En mi caso, lo más peligroso de regalar siempre han sido los libros, tengo una amplia experiencia en ello. Aunque sepa que puedo comprar dos libros y
se acaba el problema, acabo comprando el libro sólo para mí, pues me parece inmoral comprar dos y regalar uno, porque entiendo que eso no es pensar en el otro, entiendo que eso no es regalar, pues sé que regalar es cesar súbitamente de vivir para nosotros mismos y pensar en la persona a la que vamos a obsequiar, pensar y concentrase mucho en ella y quererla de verdad, quererla muchísimo. Amarla de verdad exige que le regalemos el libro y nosotros tengamos paciencia y nos fastidiemos unas horas o unos días, hasta haberle entregado el regalo. Y entonces, ya con el regalo hecho, comprar tranquilamente nuestro ejemplar, con cara de idiotas, eso sí, con cara de ser los típicos manirrotos, esos que regalan siempre lo que más necesitan.



He pasado por situaciones como ésa en muchas ocasiones y siempre he acabado regalando el libro y esperando unas horas o días para comprármelo yo. Pero, como en todo, hubo un día que fue la excepción a la regla, fue un día en el que entré en una librería y descubrí que mi autor preferido, sin previo aviso, acababa de publicar su nuevo libro. Lo compré para regalarlo, porque había entrado allí con la idea de buscar algo para regalar a una amiga. Salí de la librería. Volví a entrar.

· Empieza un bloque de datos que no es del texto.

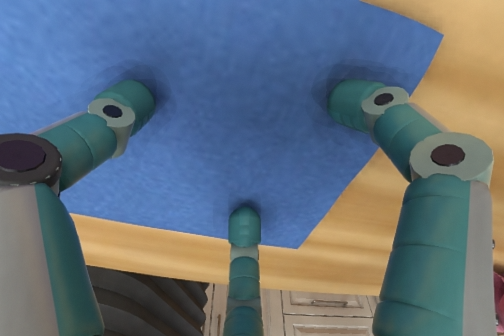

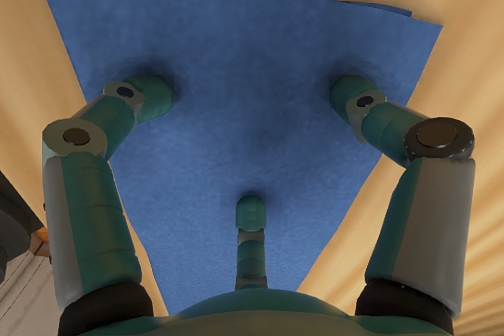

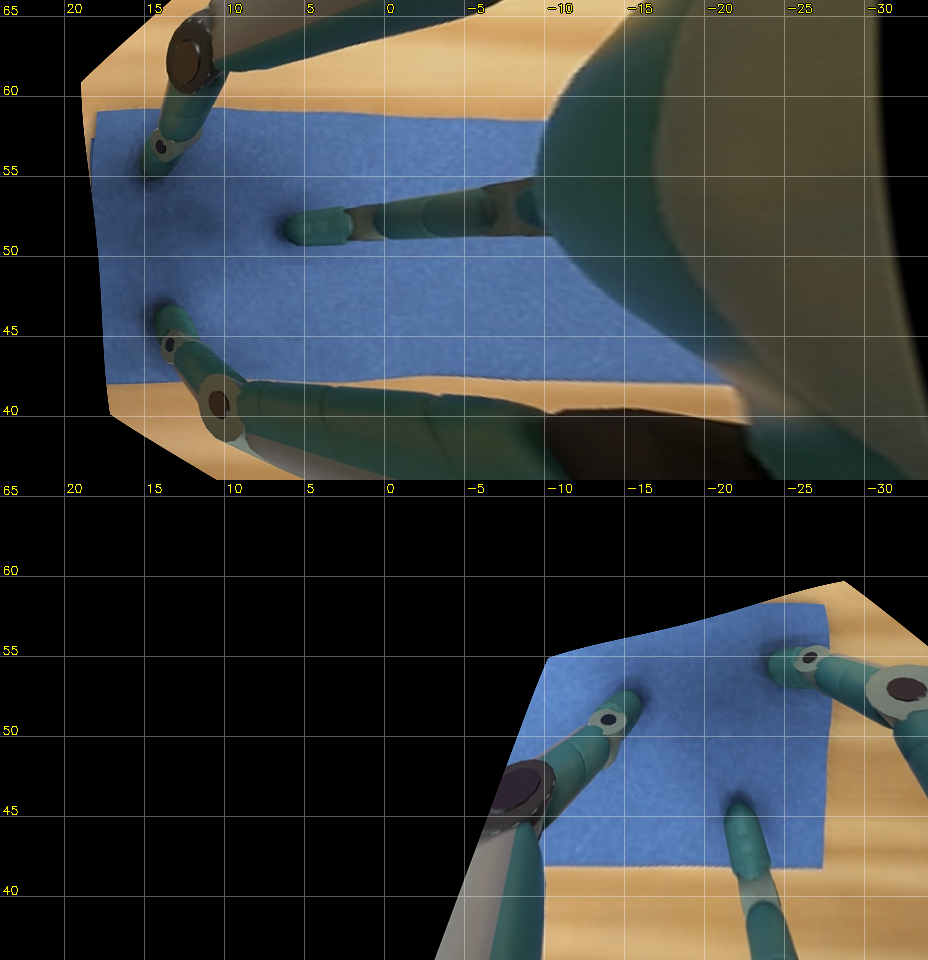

Compré un segundo ejemplar, éste para mí. Entonces pensé que era inmoral comprar dos y regalar uno y me dije que debería haber comprado sólo el ejemplar de regalo, tal como estaba acostumbrado a hacerlo cuando se me presentaba ese dilema ético. Después, todo se complicó aún más cuando de pronto pensé en la amiga a la que iba a regalarle el libro y me di cuenta de que, a pesar de ser una de las personas que más quería en el mundo, en el fondo apenas sabía nada de ella –creo que en realidad no sé nada de nadie–, apenas sabía qué necesitaba o le gustaba. En realidad, me dije, es una completa desconocida para mí. Acabé ampliando mi biblioteca con los dos libros idénticos, diciéndome que era muy improbable que a alguien a quien en el fondo no conocía pudiera interesarle, gustarle exactamente el mismo libro que a mí. Al final, le regalé una lámpara, una que estaba de rebajas en la tienda de la esquina. Y ella, como si hubiera intuido lo que había sucedido, por poco me la tira por la cabeza. Es peligroso regalar.


(...) Es complicado regalar un libro porque muchas personas se fijan sólo en el título de la novela que les ofreces y creen que contiene un mensaje velado para ellos, y algunos acaban incluso sintiéndose aludidos. Me ha ocurrido varias veces. El día, por ejemplo, en que regalé En busca del tiempo perdido a un amigo que creyó que trataba de indicarle que había hecho siempre el imbécil, que toda su vida había estado perdiendo el tiempo. El día en que regalé El arte de callar, del abate Dinouart, a alguien tan susceptible que pensó que trataba de indicarle que fuera menos charlatán, que hablara menos, sobre todo en mi presencia. El día en que regalé El laberinto de la soledad y el amigo tímido que lo recibió y que llevaba años sufriendo en silencio su condición de solitario casi rompió a llorar porque había creído leer El laberinto de tu soledad. Me acuerdo del día en que regalé Rumbo a peor de Samuel Beckett a una amiga deprimida. Y también el más que inolvidable día en que por equivocación regalé una novela al autor de la misma, que precisamente acababa de mandármela a mi domicilio y entendió, con razón, que me burlaba de él y de su libro.